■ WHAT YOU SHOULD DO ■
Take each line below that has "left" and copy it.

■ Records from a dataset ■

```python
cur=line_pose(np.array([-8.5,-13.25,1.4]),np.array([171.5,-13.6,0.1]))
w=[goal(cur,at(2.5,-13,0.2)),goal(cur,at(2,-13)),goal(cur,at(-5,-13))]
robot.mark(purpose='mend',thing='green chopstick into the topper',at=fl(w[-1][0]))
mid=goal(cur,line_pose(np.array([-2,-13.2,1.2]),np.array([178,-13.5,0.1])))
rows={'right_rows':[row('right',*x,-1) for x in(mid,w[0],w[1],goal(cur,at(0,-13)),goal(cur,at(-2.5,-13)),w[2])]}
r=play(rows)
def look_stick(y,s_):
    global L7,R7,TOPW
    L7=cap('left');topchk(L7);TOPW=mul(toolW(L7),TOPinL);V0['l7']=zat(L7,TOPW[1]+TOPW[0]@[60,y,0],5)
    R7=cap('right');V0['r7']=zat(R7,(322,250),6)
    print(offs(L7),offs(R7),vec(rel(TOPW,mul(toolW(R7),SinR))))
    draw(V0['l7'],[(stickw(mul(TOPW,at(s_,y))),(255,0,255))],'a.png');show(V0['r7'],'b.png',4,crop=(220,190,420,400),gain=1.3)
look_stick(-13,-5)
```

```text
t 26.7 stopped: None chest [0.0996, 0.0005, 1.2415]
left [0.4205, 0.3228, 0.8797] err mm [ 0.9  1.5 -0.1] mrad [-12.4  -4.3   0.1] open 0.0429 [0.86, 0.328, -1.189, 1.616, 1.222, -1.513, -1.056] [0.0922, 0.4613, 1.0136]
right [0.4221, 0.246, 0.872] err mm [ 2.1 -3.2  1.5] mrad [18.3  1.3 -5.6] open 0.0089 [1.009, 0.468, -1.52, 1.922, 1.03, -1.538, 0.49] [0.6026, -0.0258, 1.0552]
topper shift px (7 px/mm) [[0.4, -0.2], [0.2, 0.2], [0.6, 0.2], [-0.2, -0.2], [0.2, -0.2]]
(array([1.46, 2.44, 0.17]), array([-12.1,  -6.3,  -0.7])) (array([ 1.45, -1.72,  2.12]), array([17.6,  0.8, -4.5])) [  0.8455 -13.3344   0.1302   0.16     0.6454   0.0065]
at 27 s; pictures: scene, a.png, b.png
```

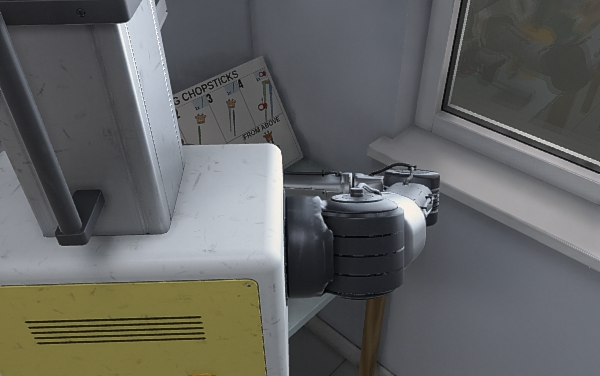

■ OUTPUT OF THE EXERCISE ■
    L7=cap('left');topchk(L7);TOPW=mul(toolW(L7),TOPinL);V0['l7']=zat(L7,TOPW[1]+TOPW[0]@[60,y,0],5)
left [0.4205, 0.3228, 0.8797] err mm [ 0.9  1.5 -0.1] mrad [-12.4  -4.3   0.1] open 0.0429 [0.86, 0.328, -1.189, 1.616, 1.222, -1.513, -1.056] [0.0922, 0.4613, 1.0136]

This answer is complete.